1. An antistatic test machine for a charging device model of an LQFP package-level chip is characterized by comprising:

the charging plate comprises at least two fixing columns and at least one suction hole, and the suction hole is used for adsorbing the LQFP packaging chip to the charging plate;

the test board comprises a plurality of LQFP package chip sockets, each LQFP package chip socket comprises a chip slot and a slot side wall formed by encircling the slot, the slot side wall comprises a first surface and a second surface, the width of the first surface is smaller than that of the second surface, one side, close to the chip slot, of the slot side wall forms a slope from the second surface to the first surface, the second surface also comprises at least two fixing holes, the at least two fixing holes are used for enabling the at least two fixing columns to be inserted into the fixing holes so as to fix the test board on the charging board, the suction holes are arranged in the chip slot, and the chip slot penetrates through the first surface and the second surface to form the LQFP package chip socket with a hollow structure; and

the LQFP package chip is arranged in the chip slot so that the body of the LQFP package chip is positioned on the suction hole of the charging plate, pins of the LQFP package chip extend out from the body of the LQFP package chip and are partially borne on the first surface of the side wall of the slot, the first surface of the side wall of the slot is used for supporting the pins of the LQFP package chip, the pins of the LQFP package chip comprise an extending part, a bending part and an extending part, the extending part extends out from the body of the LQFP package chip in parallel, the extending part is arranged in parallel with the extending part and is higher than the extending part, and the bending part is connected with the extending part and the extending part so that the bending part extends out from the inside of the chip slot in an inclined upward and outward mode.

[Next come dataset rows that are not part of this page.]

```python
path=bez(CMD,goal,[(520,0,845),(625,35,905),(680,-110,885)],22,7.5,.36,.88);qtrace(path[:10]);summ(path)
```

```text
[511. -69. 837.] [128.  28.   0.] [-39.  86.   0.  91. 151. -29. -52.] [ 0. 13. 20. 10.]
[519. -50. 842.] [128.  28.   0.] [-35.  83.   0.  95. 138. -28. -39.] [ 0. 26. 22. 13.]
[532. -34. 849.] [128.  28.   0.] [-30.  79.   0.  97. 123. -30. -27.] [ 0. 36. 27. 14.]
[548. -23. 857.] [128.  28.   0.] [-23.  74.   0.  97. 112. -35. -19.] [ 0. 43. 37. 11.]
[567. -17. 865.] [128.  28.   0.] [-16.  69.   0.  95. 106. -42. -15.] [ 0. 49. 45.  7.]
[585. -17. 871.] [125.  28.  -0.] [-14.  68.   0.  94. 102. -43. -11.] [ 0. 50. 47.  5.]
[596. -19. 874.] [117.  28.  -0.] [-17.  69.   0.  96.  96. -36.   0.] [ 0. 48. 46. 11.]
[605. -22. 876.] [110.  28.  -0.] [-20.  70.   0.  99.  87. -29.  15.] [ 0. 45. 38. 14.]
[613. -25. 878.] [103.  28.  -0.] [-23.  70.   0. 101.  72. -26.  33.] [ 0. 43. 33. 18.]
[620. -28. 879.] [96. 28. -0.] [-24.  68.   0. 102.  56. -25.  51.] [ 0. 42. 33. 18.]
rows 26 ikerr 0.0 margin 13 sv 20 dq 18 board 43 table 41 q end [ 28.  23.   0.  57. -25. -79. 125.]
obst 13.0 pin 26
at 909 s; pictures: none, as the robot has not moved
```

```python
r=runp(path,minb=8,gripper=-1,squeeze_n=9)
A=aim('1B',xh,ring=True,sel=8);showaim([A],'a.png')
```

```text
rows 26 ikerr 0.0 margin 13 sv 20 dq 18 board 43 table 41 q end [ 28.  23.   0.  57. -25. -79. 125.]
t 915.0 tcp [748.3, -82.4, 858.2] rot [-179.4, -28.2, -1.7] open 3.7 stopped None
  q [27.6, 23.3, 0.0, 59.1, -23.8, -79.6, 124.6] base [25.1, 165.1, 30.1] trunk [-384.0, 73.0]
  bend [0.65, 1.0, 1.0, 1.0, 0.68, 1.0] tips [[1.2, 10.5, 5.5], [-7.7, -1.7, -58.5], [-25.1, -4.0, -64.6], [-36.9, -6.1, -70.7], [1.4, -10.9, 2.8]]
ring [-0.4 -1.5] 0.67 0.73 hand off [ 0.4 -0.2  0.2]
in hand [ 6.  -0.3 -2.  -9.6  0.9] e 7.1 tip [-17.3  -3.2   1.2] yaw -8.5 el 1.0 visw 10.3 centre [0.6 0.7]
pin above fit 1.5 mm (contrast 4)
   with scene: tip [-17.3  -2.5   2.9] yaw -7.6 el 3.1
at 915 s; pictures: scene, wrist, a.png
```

2. The LQFP package level chip charging device model static electricity resistance test machine according to claim 1, wherein the two fixing holes on the second surface are located on diagonal corners of the LQFP package chip socket, so that the test board is fixed on the charging board by the combination of the fixing posts and the fixing holes.

3. The LQFP package level chip of claim 1, wherein the socket sidewalls are made of an insulating material.